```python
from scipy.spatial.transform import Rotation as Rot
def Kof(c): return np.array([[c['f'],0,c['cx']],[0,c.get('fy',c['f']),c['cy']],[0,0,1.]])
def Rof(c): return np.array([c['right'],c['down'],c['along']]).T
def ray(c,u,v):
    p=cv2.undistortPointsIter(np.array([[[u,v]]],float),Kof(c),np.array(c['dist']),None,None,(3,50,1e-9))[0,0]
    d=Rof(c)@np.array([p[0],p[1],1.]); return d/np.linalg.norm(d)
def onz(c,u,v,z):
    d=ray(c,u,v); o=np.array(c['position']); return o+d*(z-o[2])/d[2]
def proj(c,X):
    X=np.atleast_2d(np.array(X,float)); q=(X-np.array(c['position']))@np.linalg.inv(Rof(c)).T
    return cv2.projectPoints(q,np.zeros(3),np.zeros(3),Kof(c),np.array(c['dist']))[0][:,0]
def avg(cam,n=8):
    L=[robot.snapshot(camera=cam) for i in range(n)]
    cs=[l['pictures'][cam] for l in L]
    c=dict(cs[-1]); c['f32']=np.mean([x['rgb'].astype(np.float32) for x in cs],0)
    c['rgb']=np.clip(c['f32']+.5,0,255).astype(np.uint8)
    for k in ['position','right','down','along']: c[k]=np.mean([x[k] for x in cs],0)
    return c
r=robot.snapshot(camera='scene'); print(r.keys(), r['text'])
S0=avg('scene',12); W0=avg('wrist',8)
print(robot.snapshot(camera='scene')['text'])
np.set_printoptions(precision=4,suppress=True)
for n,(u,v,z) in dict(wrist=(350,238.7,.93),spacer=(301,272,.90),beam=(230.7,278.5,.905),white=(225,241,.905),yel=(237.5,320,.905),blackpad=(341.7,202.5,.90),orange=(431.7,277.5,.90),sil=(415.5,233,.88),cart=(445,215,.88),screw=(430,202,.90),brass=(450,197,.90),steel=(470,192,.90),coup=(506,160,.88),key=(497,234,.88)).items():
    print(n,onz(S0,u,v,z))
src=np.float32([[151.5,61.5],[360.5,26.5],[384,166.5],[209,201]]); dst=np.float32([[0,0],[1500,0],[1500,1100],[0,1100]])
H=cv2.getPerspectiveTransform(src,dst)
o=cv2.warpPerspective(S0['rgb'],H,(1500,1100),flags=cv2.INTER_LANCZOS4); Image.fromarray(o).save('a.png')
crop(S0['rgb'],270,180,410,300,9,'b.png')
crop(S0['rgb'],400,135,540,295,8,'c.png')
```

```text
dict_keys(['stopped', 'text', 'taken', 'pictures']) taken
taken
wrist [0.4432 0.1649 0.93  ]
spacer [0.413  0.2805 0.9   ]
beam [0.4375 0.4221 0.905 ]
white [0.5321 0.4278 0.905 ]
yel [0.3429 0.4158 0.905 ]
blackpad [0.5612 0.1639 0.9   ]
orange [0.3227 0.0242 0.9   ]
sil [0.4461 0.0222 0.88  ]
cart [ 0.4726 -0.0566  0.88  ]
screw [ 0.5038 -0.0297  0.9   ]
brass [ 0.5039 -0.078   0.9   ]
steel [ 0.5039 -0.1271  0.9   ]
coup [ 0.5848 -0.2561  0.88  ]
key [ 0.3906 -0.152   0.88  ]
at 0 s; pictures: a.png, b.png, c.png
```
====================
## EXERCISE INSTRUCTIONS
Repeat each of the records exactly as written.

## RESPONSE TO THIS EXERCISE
```python
from scipy.spatial.transform import Rotation as Rot
def Kof(c): return np.array([[c['f'],0,c['cx']],[0,c.get('fy',c['f']),c['cy']],[0,0,1.]])
def Rof(c): return np.array([c['right'],c['down'],c['along']]).T
def ray(c,u,v):
    p=cv2.undistortPointsIter(np.array([[[u,v]]],float),Kof(c),np.array(c['dist']),None,None,(3,50,1e-9))[0,0]
    d=Rof(c)@np.array([p[0],p[1],1.]); return d/np.linalg.norm(d)
def onz(c,u,v,z):
    d=ray(c,u,v); o=np.array(c['position']); return o+d*(z-o[2])/d[2]
def proj(c,X):
    X=np.atleast_2d(np.array(X,float)); q=(X-np.array(c['position']))@np.linalg.inv(Rof(c)).T
    return cv2.projectPoints(q,np.zeros(3),np.zeros(3),Kof(c),np.array(c['dist']))[0][:,0]
def avg(cam,n=8):
    L=[robot.snapshot(camera=cam) for i in range(n)]
    cs=[l['pictures'][cam] for l in L]
    c=dict(cs[-1]); c['f32']=np.mean([x['rgb'].astype(np.float32) for x in cs],0)
    c['rgb']=np.clip(c['f32']+.5,0,255).astype(np.uint8)
    for k in ['position','right','down','along']: c[k]=np.mean([x[k] for x in cs],0)
    return c
r=robot.snapshot(camera='scene'); print(r.keys(), r['text'])
S0=avg('scene',12); W0=avg('wrist',8)
print(robot.snapshot(camera='scene')['text'])
np.set_printoptions(precision=4,suppress=True)
for n,(u,v,z) in dict(wrist=(350,238.7,.93),spacer=(301,272,.90),beam=(230.7,278.5,.905),white=(225,241,.905),yel=(237.5,320,.905),blackpad=(341.7,202.5,.90),orange=(431.7,277.5,.90),sil=(415.5,233,.88),cart=(445,215,.88),screw=(430,202,.90),brass=(450,197,.90),steel=(470,192,.90),coup=(506,160,.88),key=(497,234,.88)).items():
    print(n,onz(S0,u,v,z))
src=np.float32([[151.5,61.5],[360.5,26.5],[384,166.5],[209,201]]); dst=np.float32([[0,0],[1500,0],[1500,1100],[0,1100]])
H=cv2.getPerspectiveTransform(src,dst)
o=cv2.warpPerspective(S0['rgb'],H,(1500,1100),flags=cv2.INTER_LANCZOS4); Image.fromarray(o).save('a.png')
crop(S0['rgb'],270,180,410,300,9,'b.png')
crop(S0['rgb'],400,135,540,295,8,'c.png')
```

```text
dict_keys(['stopped', 'text', 'taken', 'pictures']) taken
taken
wrist [0.4432 0.1649 0.93  ]
spacer [0.413  0.2805 0.9   ]
beam [0.4375 0.4221 0.905 ]
white [0.5321 0.4278 0.905 ]
yel [0.3429 0.4158 0.905 ]
blackpad [0.5612 0.1639 0.9   ]
orange [0.3227 0.0242 0.9   ]
sil [0.4461 0.0222 0.88  ]
cart [ 0.4726 -0.0566  0.88  ]
screw [ 0.5038 -0.0297  0.9   ]
brass [ 0.5039 -0.078   0.9   ]
steel [ 0.5039 -0.1271  0.9   ]
coup [ 0.5848 -0.2561  0.88  ]
key [ 0.3906 -0.152   0.88  ]
at 0 s; pictures: a.png, b.png, c.png
```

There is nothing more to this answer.